In the second wave, there would be k⋅k = k^2 individuals susceptible to secondary infections that started from Sam. And k^3 in the third wave, and so on.

We can visualize this branching process of the contact network as follows:

The purple nodes in this cascade tree with k=3 are the infected nodes. So after 3 waves with some value of p, we end up with 9 infected individuals starting from just 1.

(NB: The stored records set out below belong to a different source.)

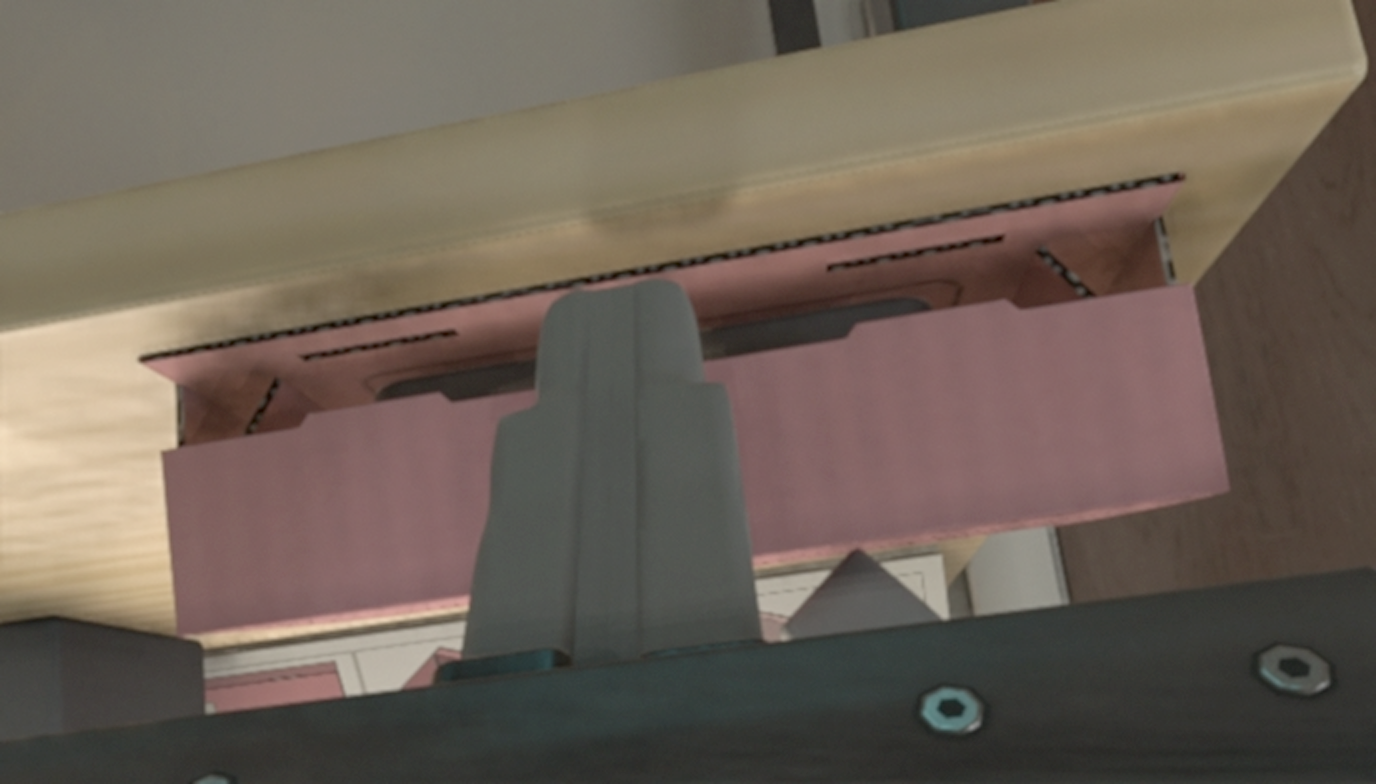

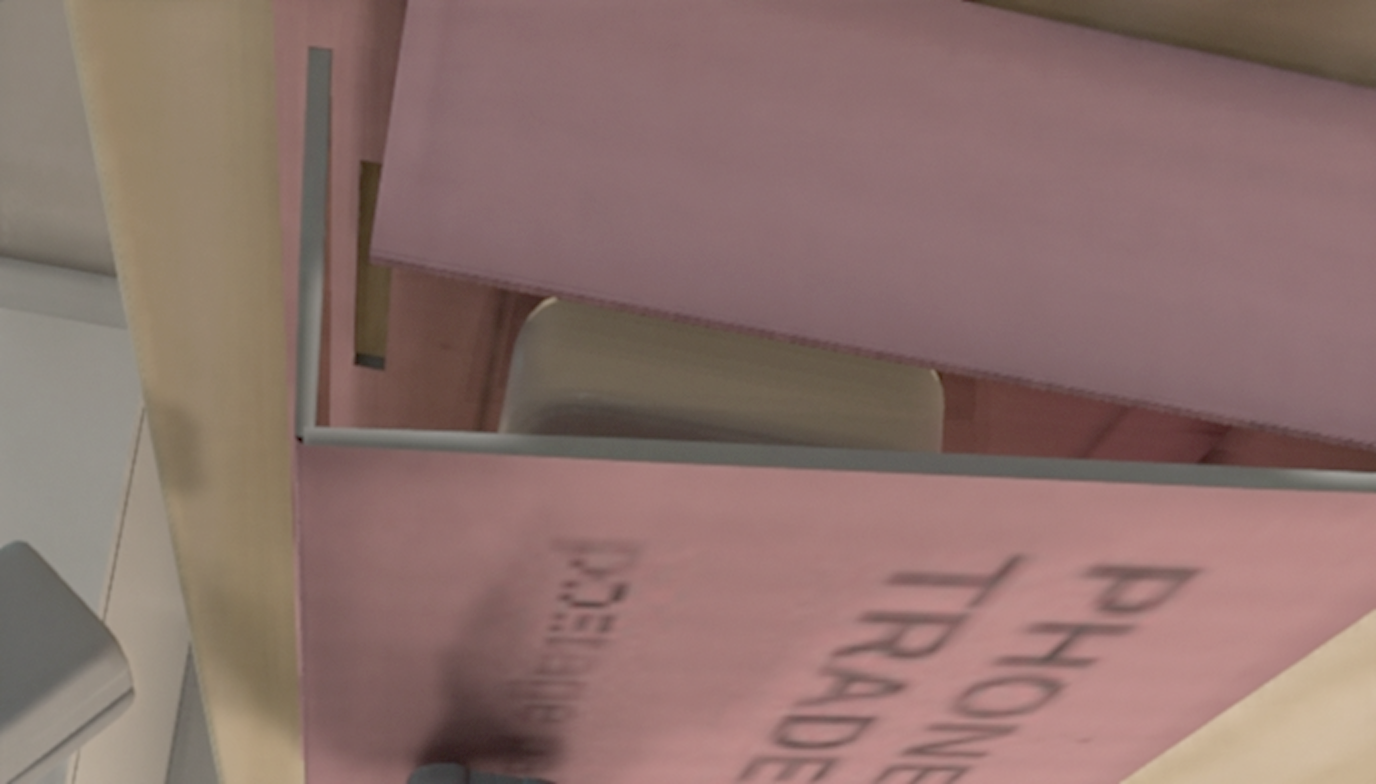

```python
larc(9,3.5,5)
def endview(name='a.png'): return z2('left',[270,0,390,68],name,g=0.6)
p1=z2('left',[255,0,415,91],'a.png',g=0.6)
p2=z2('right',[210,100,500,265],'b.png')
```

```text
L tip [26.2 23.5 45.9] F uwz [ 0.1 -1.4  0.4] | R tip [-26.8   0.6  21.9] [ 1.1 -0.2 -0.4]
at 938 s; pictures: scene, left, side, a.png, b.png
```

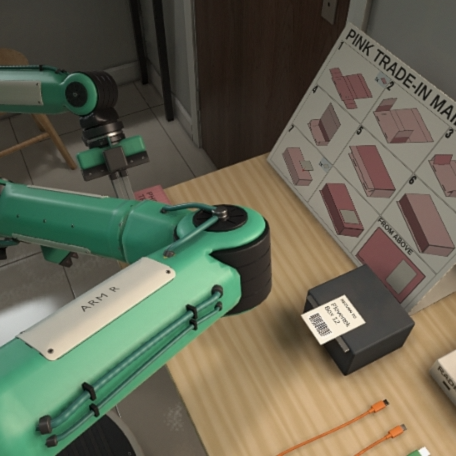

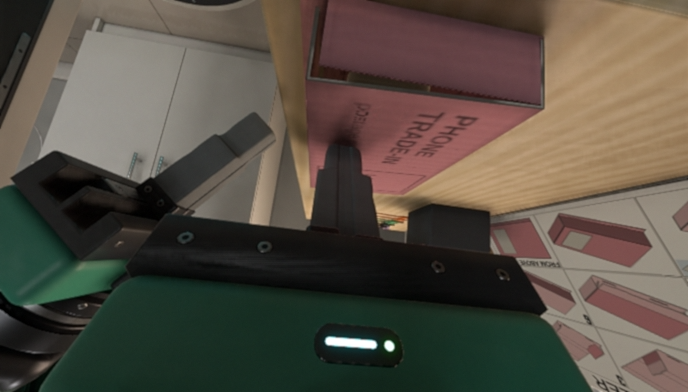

Now, since each person who Sam meets in the first wave will be infected with probability p, we would on average have p \cdot k infected individuals. Then, in the second wave, these p \cdot k individuals will spread it to the k people that they meet, so on average the number of infected individuals after this wave would be

(p \cdot k)⋅p⋅k = (pk)^2.

If we repeat the process, we find that we expect to have (pk)^n infected individuals in the n-th wave. This quantity pk is our basic reproduction number.

## Markov chains

More rigorously, let us turn to Markov chains to illustrate this. Let the random variable X_n be the number of infected individuals at time n (let’s assume we have discretized time into discrete steps so that time step n is equivalent to the n-th wave). (X_n) is a discrete time Markov chain since it satisfies the memoryless property: the number of infected people tomorrow only depends on the number of infected people today and no other information in the past is required.

By our assumptions, the expected number of secondary infections from one infected individual is

R_0 = \mathbb{E}[X_1|X_0=1] = \sum_{K=1}^{{\infty}} Kp_K = p_kk.

To see this, note that p_K = 0 when K \neq k because by assumption one individual can only infect k different individuals independently with probability p ( = p_k).

So then,

\mathbb{E}[X_n|X_{n-1}] = R_0 \cdot X_{n-1}.

Taking expectations again on both sides and using the law of total expectation,

\mathbb{E}[X_n] = R_0 \cdot \mathbb{E}[X_{n-1}] = R_0^n \cdot \mathbb{E}[X_0] = R_0^n,

since X_0 = 1 (the only infected individual is Sam).

R_0 < 1 \implies E[X_n] \rightarrow 0 \text{ as } n \rightarrow \infty.

In words, if R0 < 1, we expect that the number of infected individuals at time n will go to 0 when n is large with probability 1.

So now we see why it is important for diseases to have a basic (or effective) reproduction number less than 1 for it to have a possibility of dying out before infecting everyone.

### Extinction Probability

But what if R0 > 1? Surely the larger the value, the worse it will get. But are we doomed? Not necessarily.

The question of whether there is there a positive probability that the disease will die out (so-called the extinction probability) is another thing that people can study, although this will be the topic of another time.